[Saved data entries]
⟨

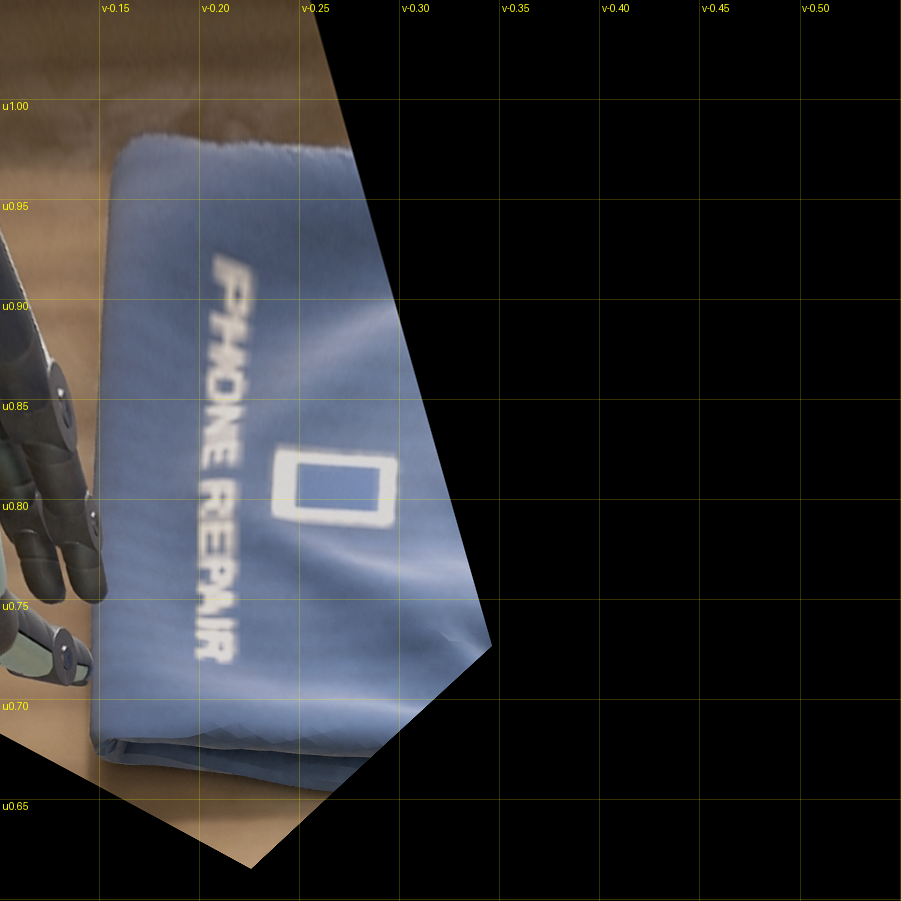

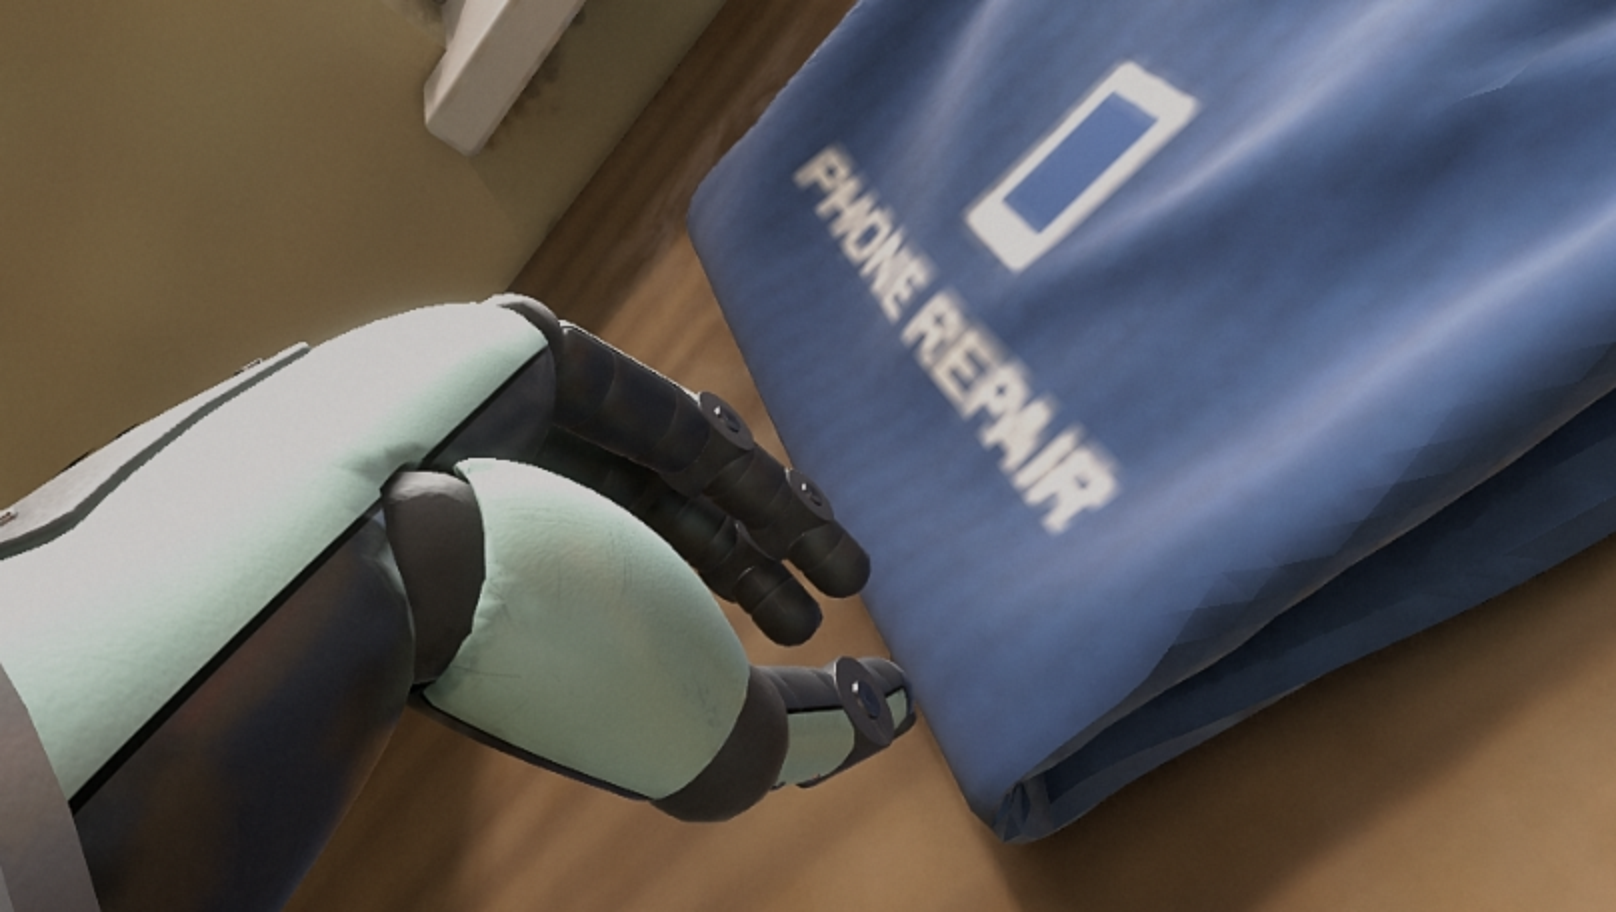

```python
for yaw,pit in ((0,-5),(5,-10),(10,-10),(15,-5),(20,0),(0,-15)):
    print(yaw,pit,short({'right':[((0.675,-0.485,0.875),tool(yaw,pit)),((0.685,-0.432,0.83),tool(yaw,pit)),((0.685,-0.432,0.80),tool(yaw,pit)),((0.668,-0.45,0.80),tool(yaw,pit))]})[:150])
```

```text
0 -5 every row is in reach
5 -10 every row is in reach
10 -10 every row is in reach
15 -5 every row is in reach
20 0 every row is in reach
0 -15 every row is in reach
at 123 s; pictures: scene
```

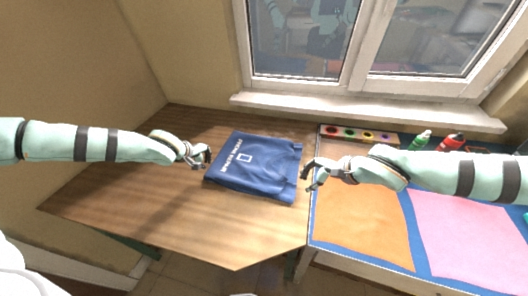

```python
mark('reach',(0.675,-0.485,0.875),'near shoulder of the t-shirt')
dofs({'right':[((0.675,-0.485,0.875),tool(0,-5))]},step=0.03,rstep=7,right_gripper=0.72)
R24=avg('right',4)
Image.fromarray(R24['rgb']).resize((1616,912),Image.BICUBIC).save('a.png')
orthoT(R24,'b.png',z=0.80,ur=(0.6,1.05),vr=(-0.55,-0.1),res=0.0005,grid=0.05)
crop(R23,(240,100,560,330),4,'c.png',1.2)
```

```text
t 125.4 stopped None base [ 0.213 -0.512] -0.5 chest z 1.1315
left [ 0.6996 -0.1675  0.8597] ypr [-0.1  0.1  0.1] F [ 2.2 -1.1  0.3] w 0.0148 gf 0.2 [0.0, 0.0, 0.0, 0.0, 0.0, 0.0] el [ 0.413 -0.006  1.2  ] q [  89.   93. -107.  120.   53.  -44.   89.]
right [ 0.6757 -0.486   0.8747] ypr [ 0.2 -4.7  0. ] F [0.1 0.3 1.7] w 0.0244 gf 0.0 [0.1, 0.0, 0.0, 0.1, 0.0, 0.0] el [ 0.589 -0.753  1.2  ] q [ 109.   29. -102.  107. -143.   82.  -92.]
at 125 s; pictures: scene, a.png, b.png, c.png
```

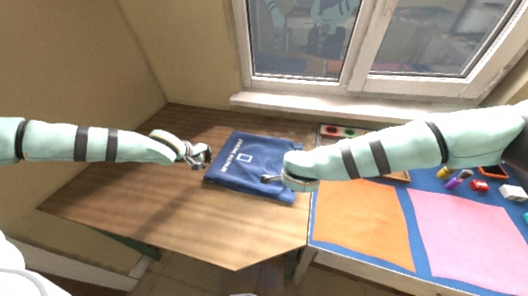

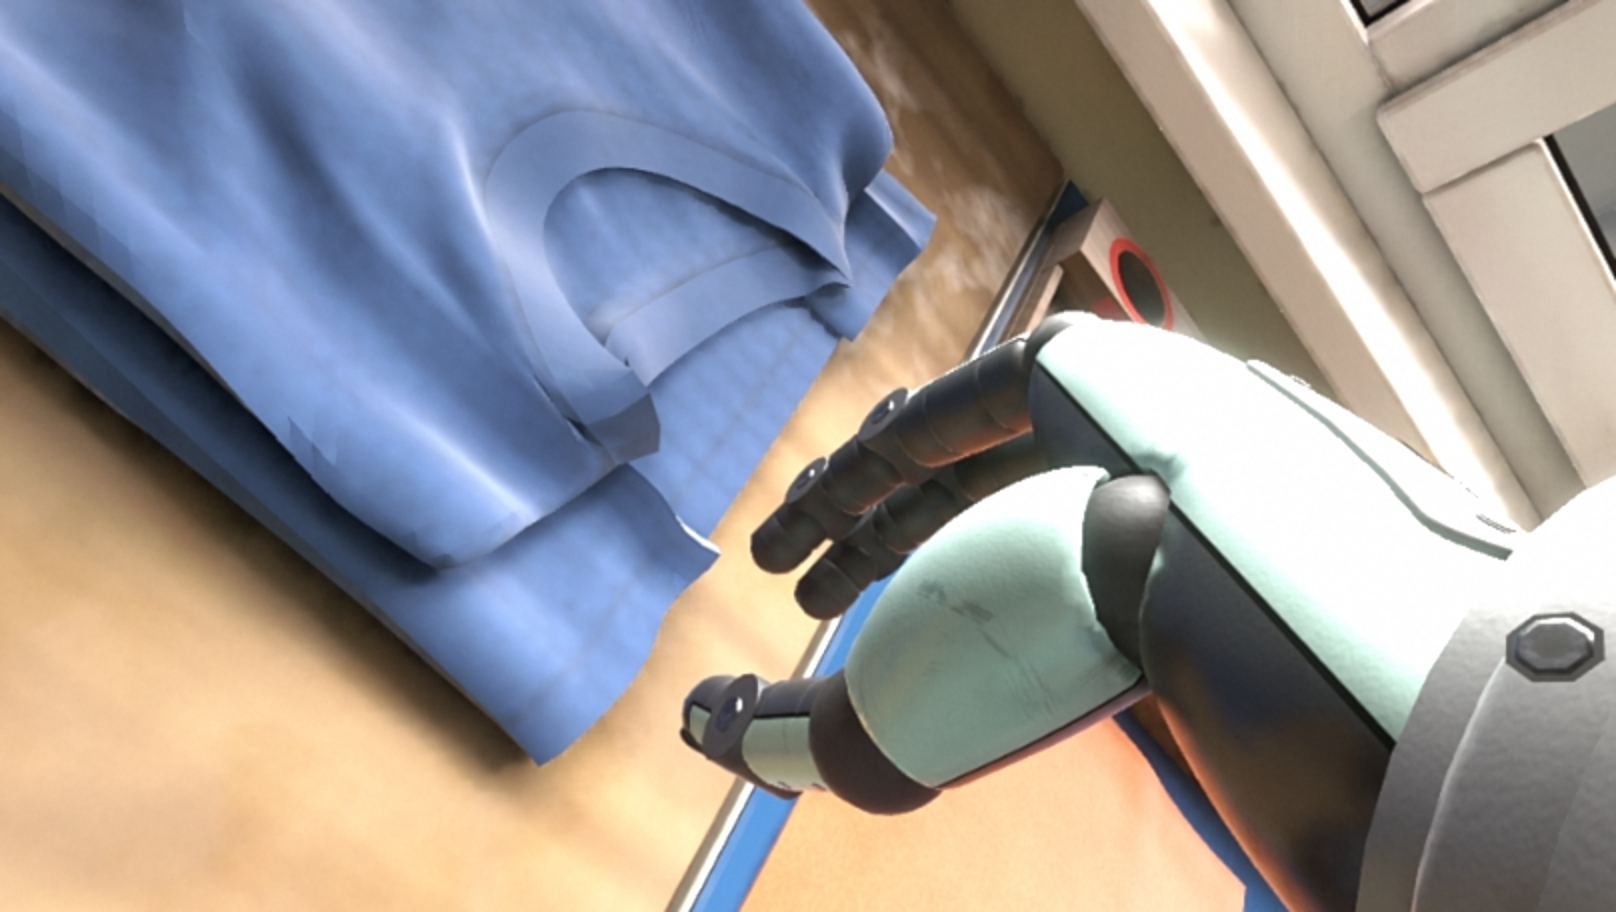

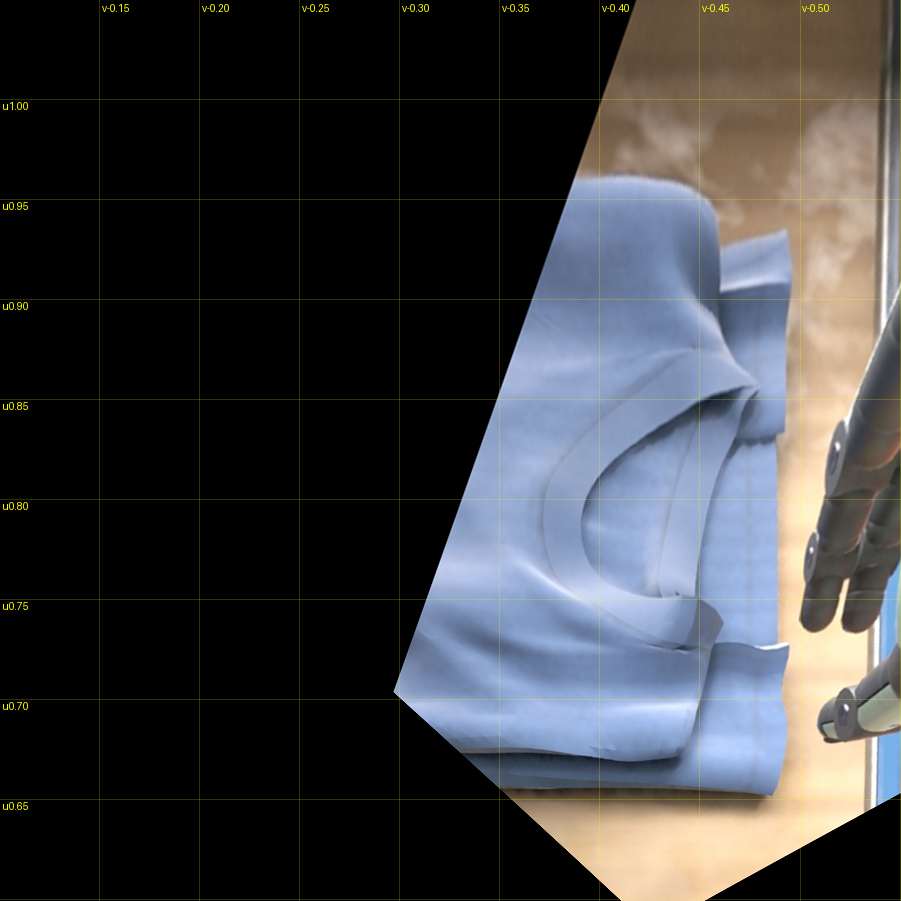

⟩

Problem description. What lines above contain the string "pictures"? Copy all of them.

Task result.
at 123 s; pictures: scene
at 125 s; pictures: scene, a.png, b.png, c.png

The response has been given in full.